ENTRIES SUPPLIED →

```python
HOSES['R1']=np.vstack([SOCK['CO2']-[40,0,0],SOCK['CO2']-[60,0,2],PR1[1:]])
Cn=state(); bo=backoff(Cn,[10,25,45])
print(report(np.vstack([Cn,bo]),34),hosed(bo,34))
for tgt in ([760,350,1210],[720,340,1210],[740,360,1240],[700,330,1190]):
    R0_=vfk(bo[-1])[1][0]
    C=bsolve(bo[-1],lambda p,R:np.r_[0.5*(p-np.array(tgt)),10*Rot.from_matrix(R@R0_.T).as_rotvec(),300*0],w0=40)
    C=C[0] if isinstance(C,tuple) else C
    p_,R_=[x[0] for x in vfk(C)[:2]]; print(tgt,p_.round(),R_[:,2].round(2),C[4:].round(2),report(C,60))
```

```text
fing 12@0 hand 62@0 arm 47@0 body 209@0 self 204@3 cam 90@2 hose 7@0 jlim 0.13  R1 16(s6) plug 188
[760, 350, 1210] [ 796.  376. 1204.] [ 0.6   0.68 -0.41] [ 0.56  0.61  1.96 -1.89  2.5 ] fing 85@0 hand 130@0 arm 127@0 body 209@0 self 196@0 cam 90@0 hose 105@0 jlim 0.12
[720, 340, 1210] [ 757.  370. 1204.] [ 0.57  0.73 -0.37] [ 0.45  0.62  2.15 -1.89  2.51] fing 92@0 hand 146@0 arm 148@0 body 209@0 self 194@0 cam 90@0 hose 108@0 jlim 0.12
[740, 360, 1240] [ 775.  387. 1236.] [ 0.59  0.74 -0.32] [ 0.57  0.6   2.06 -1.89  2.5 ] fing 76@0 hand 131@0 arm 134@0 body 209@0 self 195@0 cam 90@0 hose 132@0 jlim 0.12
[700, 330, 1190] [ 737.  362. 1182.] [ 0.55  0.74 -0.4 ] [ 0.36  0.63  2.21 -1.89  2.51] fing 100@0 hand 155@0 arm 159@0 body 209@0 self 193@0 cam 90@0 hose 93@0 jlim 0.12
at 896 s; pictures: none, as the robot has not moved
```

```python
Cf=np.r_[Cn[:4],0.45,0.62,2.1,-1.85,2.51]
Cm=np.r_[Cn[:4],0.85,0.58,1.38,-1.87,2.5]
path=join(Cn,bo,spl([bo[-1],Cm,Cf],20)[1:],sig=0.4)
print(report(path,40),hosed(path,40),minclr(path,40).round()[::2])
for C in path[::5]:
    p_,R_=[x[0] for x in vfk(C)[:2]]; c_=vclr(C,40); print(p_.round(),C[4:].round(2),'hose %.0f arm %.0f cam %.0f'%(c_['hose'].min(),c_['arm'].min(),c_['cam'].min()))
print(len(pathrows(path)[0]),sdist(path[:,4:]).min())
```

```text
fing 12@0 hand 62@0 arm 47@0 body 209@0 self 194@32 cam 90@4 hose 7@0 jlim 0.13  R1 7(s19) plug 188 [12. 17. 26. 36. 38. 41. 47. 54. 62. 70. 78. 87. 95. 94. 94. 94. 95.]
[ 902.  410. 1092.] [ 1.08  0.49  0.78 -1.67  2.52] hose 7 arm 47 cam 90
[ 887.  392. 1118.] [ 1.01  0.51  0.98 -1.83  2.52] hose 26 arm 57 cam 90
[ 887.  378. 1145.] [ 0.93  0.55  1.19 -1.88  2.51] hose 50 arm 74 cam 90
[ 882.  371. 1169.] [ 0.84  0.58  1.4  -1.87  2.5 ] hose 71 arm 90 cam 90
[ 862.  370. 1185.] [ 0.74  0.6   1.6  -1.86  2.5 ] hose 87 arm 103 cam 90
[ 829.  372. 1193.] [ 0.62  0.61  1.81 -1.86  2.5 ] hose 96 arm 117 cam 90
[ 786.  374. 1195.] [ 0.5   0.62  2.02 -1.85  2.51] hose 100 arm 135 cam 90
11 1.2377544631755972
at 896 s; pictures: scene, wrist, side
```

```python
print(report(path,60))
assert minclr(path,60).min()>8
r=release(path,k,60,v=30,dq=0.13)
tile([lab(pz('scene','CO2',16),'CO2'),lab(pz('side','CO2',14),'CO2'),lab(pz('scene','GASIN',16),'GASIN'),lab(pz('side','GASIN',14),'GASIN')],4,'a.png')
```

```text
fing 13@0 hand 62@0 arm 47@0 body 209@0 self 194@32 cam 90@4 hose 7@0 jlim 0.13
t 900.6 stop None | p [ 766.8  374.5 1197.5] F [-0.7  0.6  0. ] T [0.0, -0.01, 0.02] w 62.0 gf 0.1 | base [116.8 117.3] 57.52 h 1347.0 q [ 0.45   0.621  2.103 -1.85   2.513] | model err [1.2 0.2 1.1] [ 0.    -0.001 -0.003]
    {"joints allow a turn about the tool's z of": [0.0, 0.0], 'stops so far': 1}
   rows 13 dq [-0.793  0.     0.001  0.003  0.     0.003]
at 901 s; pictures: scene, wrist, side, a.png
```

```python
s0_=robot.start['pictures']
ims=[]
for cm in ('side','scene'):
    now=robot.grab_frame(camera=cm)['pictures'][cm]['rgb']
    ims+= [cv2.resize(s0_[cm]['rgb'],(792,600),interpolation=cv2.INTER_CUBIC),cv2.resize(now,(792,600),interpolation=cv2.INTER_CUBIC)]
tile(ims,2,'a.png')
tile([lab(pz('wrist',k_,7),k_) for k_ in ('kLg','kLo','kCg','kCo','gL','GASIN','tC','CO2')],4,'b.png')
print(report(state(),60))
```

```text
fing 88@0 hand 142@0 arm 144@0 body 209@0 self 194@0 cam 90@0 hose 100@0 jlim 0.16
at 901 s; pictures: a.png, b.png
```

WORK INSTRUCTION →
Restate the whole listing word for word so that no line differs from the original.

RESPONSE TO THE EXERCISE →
```python
HOSES['R1']=np.vstack([SOCK['CO2']-[40,0,0],SOCK['CO2']-[60,0,2],PR1[1:]])
Cn=state(); bo=backoff(Cn,[10,25,45])
print(report(np.vstack([Cn,bo]),34),hosed(bo,34))
for tgt in ([760,350,1210],[720,340,1210],[740,360,1240],[700,330,1190]):
    R0_=vfk(bo[-1])[1][0]
    C=bsolve(bo[-1],lambda p,R:np.r_[0.5*(p-np.array(tgt)),10*Rot.from_matrix(R@R0_.T).as_rotvec(),300*0],w0=40)
    C=C[0] if isinstance(C,tuple) else C
    p_,R_=[x[0] for x in vfk(C)[:2]]; print(tgt,p_.round(),R_[:,2].round(2),C[4:].round(2),report(C,60))
```

```text
fing 12@0 hand 62@0 arm 47@0 body 209@0 self 204@3 cam 90@2 hose 7@0 jlim 0.13  R1 16(s6) plug 188
[760, 350, 1210] [ 796.  376. 1204.] [ 0.6   0.68 -0.41] [ 0.56  0.61  1.96 -1.89  2.5 ] fing 85@0 hand 130@0 arm 127@0 body 209@0 self 196@0 cam 90@0 hose 105@0 jlim 0.12
[720, 340, 1210] [ 757.  370. 1204.] [ 0.57  0.73 -0.37] [ 0.45  0.62  2.15 -1.89  2.51] fing 92@0 hand 146@0 arm 148@0 body 209@0 self 194@0 cam 90@0 hose 108@0 jlim 0.12
[740, 360, 1240] [ 775.  387. 1236.] [ 0.59  0.74 -0.32] [ 0.57  0.6   2.06 -1.89  2.5 ] fing 76@0 hand 131@0 arm 134@0 body 209@0 self 195@0 cam 90@0 hose 132@0 jlim 0.12
[700, 330, 1190] [ 737.  362. 1182.] [ 0.55  0.74 -0.4 ] [ 0.36  0.63  2.21 -1.89  2.51] fing 100@0 hand 155@0 arm 159@0 body 209@0 self 193@0 cam 90@0 hose 93@0 jlim 0.12
at 896 s; pictures: none, as the robot has not moved
```

```python
Cf=np.r_[Cn[:4],0.45,0.62,2.1,-1.85,2.51]
Cm=np.r_[Cn[:4],0.85,0.58,1.38,-1.87,2.5]
path=join(Cn,bo,spl([bo[-1],Cm,Cf],20)[1:],sig=0.4)
print(report(path,40),hosed(path,40),minclr(path,40).round()[::2])
for C in path[::5]:
    p_,R_=[x[0] for x in vfk(C)[:2]]; c_=vclr(C,40); print(p_.round(),C[4:].round(2),'hose %.0f arm %.0f cam %.0f'%(c_['hose'].min(),c_['arm'].min(),c_['cam'].min()))
print(len(pathrows(path)[0]),sdist(path[:,4:]).min())
```

```text
fing 12@0 hand 62@0 arm 47@0 body 209@0 self 194@32 cam 90@4 hose 7@0 jlim 0.13  R1 7(s19) plug 188 [12. 17. 26. 36. 38. 41. 47. 54. 62. 70. 78. 87. 95. 94. 94. 94. 95.]
[ 902.  410. 1092.] [ 1.08  0.49  0.78 -1.67  2.52] hose 7 arm 47 cam 90
[ 887.  392. 1118.] [ 1.01  0.51  0.98 -1.83  2.52] hose 26 arm 57 cam 90
[ 887.  378. 1145.] [ 0.93  0.55  1.19 -1.88  2.51] hose 50 arm 74 cam 90
[ 882.  371. 1169.] [ 0.84  0.58  1.4  -1.87  2.5 ] hose 71 arm 90 cam 90
[ 862.  370. 1185.] [ 0.74  0.6   1.6  -1.86  2.5 ] hose 87 arm 103 cam 90
[ 829.  372. 1193.] [ 0.62  0.61  1.81 -1.86  2.5 ] hose 96 arm 117 cam 90
[ 786.  374. 1195.] [ 0.5   0.62  2.02 -1.85  2.51] hose 100 arm 135 cam 90
11 1.2377544631755972
at 896 s; pictures: scene, wrist, side
```

```python
print(report(path,60))
assert minclr(path,60).min()>8
r=release(path,k,60,v=30,dq=0.13)
tile([lab(pz('scene','CO2',16),'CO2'),lab(pz('side','CO2',14),'CO2'),lab(pz('scene','GASIN',16),'GASIN'),lab(pz('side','GASIN',14),'GASIN')],4,'a.png')
```

```text
fing 13@0 hand 62@0 arm 47@0 body 209@0 self 194@32 cam 90@4 hose 7@0 jlim 0.13
t 900.6 stop None | p [ 766.8  374.5 1197.5] F [-0.7  0.6  0. ] T [0.0, -0.01, 0.02] w 62.0 gf 0.1 | base [116.8 117.3] 57.52 h 1347.0 q [ 0.45   0.621  2.103 -1.85   2.513] | model err [1.2 0.2 1.1] [ 0.    -0.001 -0.003]
    {"joints allow a turn about the tool's z of": [0.0, 0.0], 'stops so far': 1}
   rows 13 dq [-0.793  0.     0.001  0.003  0.     0.003]
at 901 s; pictures: scene, wrist, side, a.png
```

```python
s0_=robot.start['pictures']
ims=[]
for cm in ('side','scene'):
    now=robot.grab_frame(camera=cm)['pictures'][cm]['rgb']
    ims+= [cv2.resize(s0_[cm]['rgb'],(792,600),interpolation=cv2.INTER_CUBIC),cv2.resize(now,(792,600),interpolation=cv2.INTER_CUBIC)]
tile(ims,2,'a.png')
tile([lab(pz('wrist',k_,7),k_) for k_ in ('kLg','kLo','kCg','kCo','gL','GASIN','tC','CO2')],4,'b.png')
print(report(state(),60))
```

```text
fing 88@0 hand 142@0 arm 144@0 body 209@0 self 194@0 cam 90@0 hose 100@0 jlim 0.16
at 901 s; pictures: a.png, b.png
```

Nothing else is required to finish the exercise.